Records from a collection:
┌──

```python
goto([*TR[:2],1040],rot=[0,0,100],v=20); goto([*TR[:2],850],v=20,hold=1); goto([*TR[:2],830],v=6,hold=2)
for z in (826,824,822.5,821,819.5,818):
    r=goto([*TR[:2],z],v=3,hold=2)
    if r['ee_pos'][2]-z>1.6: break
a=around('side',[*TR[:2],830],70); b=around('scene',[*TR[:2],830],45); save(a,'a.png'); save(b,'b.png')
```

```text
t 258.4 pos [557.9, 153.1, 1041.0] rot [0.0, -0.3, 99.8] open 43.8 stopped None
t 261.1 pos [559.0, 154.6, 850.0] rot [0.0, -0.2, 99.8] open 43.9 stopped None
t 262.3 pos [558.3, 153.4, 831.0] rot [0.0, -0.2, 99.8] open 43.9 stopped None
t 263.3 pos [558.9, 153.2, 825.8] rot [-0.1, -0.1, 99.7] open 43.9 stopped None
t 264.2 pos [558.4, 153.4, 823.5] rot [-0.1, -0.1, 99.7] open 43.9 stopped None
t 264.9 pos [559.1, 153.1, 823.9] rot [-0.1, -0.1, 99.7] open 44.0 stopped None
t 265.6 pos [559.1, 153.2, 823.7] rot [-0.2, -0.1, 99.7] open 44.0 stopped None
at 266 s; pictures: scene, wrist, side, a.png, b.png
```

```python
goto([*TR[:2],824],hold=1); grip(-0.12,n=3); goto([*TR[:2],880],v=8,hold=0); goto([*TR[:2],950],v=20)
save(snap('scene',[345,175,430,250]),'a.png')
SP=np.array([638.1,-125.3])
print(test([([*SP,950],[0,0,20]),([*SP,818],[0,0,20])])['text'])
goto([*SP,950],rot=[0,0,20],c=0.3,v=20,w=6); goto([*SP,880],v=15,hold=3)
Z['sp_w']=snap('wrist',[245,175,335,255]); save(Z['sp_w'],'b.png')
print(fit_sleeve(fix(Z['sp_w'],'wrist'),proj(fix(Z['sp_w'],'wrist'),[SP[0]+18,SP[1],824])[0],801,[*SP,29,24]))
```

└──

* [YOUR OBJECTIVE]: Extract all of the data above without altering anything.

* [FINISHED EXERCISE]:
```python
goto([*TR[:2],1040],rot=[0,0,100],v=20); goto([*TR[:2],850],v=20,hold=1); goto([*TR[:2],830],v=6,hold=2)
for z in (826,824,822.5,821,819.5,818):
    r=goto([*TR[:2],z],v=3,hold=2)
    if r['ee_pos'][2]-z>1.6: break
a=around('side',[*TR[:2],830],70); b=around('scene',[*TR[:2],830],45); save(a,'a.png'); save(b,'b.png')
```

```text
t 258.4 pos [557.9, 153.1, 1041.0] rot [0.0, -0.3, 99.8] open 43.8 stopped None
t 261.1 pos [559.0, 154.6, 850.0] rot [0.0, -0.2, 99.8] open 43.9 stopped None
t 262.3 pos [558.3, 153.4, 831.0] rot [0.0, -0.2, 99.8] open 43.9 stopped None
t 263.3 pos [558.9, 153.2, 825.8] rot [-0.1, -0.1, 99.7] open 43.9 stopped None
t 264.2 pos [558.4, 153.4, 823.5] rot [-0.1, -0.1, 99.7] open 43.9 stopped None
t 264.9 pos [559.1, 153.1, 823.9] rot [-0.1, -0.1, 99.7] open 44.0 stopped None
t 265.6 pos [559.1, 153.2, 823.7] rot [-0.2, -0.1, 99.7] open 44.0 stopped None
at 266 s; pictures: scene, wrist, side, a.png, b.png
```

```python
goto([*TR[:2],824],hold=1); grip(-0.12,n=3); goto([*TR[:2],880],v=8,hold=0); goto([*TR[:2],950],v=20)
save(snap('scene',[345,175,430,250]),'a.png')
SP=np.array([638.1,-125.3])
print(test([([*SP,950],[0,0,20]),([*SP,818],[0,0,20])])['text'])
goto([*SP,950],rot=[0,0,20],c=0.3,v=20,w=6); goto([*SP,880],v=15,hold=3)
Z['sp_w']=snap('wrist',[245,175,335,255]); save(Z['sp_w'],'b.png')
print(fit_sleeve(fix(Z['sp_w'],'wrist'),proj(fix(Z['sp_w'],'wrist'),[SP[0]+18,SP[1],824])[0],801,[*SP,29,24]))
```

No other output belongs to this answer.